Tung Nguyen, PANTA Systems founder and CTO, says data starvation is the key bottleneck today. He reminds us that back in the 1990s everyone was riding on the wave of the microprocessor. With the focus on processor performance, people forgot how to build balanced systems. While CPU improvement has been advancing at around 60 percent per year, memory and I/O performance have only improved 5 to 10 percent. Multi-core processors exacerbate the problem even more. So the challenge is how to feed all the compute engines. Nguyen says the solution is to add a lot more data pipes, while providing the ability to slice up computational resources into various sized SMP nodes and be able to allocate the I/O bandwidth independently across those nodes.

“Computer design is essentially about plumbing. I learned that from Seymour Cray in the '80s when I worked for him,” says Nguyen, who worked at Cray from 1980 to 1987. “With six InfiniBand links coming out of one of our [switch modules] we have more plumbing than anybody else in the world. We have 3X the plumbing that you would get from IBM BladeCenter, HP blades, or any of those high-end systems that other people have.

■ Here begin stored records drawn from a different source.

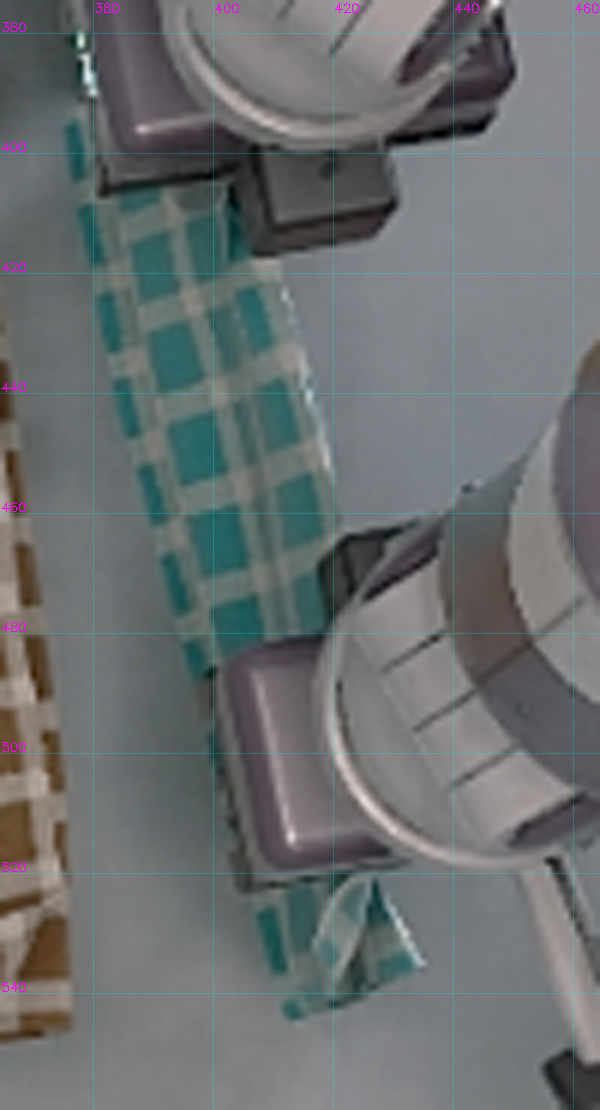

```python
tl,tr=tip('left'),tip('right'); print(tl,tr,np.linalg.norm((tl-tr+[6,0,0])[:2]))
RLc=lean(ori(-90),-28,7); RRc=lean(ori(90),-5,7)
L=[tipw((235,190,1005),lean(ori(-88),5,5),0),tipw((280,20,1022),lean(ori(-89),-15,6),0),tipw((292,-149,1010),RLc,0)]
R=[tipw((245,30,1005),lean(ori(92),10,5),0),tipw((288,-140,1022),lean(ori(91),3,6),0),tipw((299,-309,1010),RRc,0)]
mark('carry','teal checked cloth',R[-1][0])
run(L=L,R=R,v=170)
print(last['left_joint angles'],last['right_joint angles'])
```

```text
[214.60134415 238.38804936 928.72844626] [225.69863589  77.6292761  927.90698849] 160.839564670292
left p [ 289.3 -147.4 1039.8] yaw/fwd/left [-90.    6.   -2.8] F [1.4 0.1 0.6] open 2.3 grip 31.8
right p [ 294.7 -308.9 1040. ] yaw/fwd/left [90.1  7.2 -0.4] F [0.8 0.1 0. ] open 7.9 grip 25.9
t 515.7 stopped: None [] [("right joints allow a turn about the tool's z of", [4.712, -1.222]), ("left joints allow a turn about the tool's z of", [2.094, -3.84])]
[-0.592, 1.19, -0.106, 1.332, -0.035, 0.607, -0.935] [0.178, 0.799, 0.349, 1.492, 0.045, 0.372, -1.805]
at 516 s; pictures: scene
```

The maximum you see is a couple of InfiniBand links. We have six — and believe me, we use all of them.”

According to Nguyen, they've spent a lot of time with high-end HPC commercial customers, such as you would find on Wall Street. The incumbent hardware providers are usually IBM or HP, so PANTA has to prove themselves in that kind of environment. He says they're not trying to compete in a dollar/flop kind of game. Since PANTA uses commodity technology, large vendors like IBM and HP and even smaller companies like Rackable and Linux Networx can buy Opterons cheaper than PANTA can because of volume purchases. They have to use their advantage in I/O performance, configurability and overall system design to compete with the more established players.

“So if we run into a dollar/flop situation, we cannot win,” explains Nguyen.

But actually the game changes somewhat when you're talking about GPUs says Nguyen. Today's high-end GPUs yield about 200 gigaflops of 32-bit floating point computing power. With the recent interest in stream computing for computational acceleration, and companies like PeakStream providing software support for such systems, the calculation is changing. So now PANTA is starting to believe that they can present a compelling dollar/flop story with their GPU modules.

Nguyen says that in the 1980s, Cray changed the face of computing with its early vector architectures. Since then, the industry has been focused on clustering architectures; there have been no real breakthroughs. But Nguyen believes that coupling GPUs with general-purpose processors is going to rearrange the landscape of computing.

“In the last two or three months, there's been a wave of publicity about stream computing — AMD's acquisition of ATI and PeakStream's announcement [of its stream computing platform],” observes Nguyen. “One of the things about us that is not well known about (since we've been in stealth mode for quite awhile) is that we've been shipping systems with integrated GPUs since early 2005.”

The University of North Carolina chose PANTA gear because the high I/O throughput and NVIDIA GPUs met the requirements of their biomedical simulation and analysis applications. Currently PANTA only supports NVIDIA devices, but since AMD is one of PANTA's key partners, they are starting to develop a relationship with ATI. The company appears to be planning for a more comprehensive offering of GPU technology.

“There's an enormous amount of compute power in one of these GPUs,” says Nguyen. “I believe what [NVIDIA and ATI] are doing is very profound. In the near future you will probably be looking at close to a teraflop, in single precision, and maybe 200 to 300 gigaflops in double precision performance.”

“This is just the beginning for us,” concludes Nguyen. “Our next generation will arrive in six or nine months. We will improve the I/O capability and bandwidth of the system by a factor of four. That will enable us to build the kind of system that can harness the sustained computing power that is offered by technologies like GPUs.”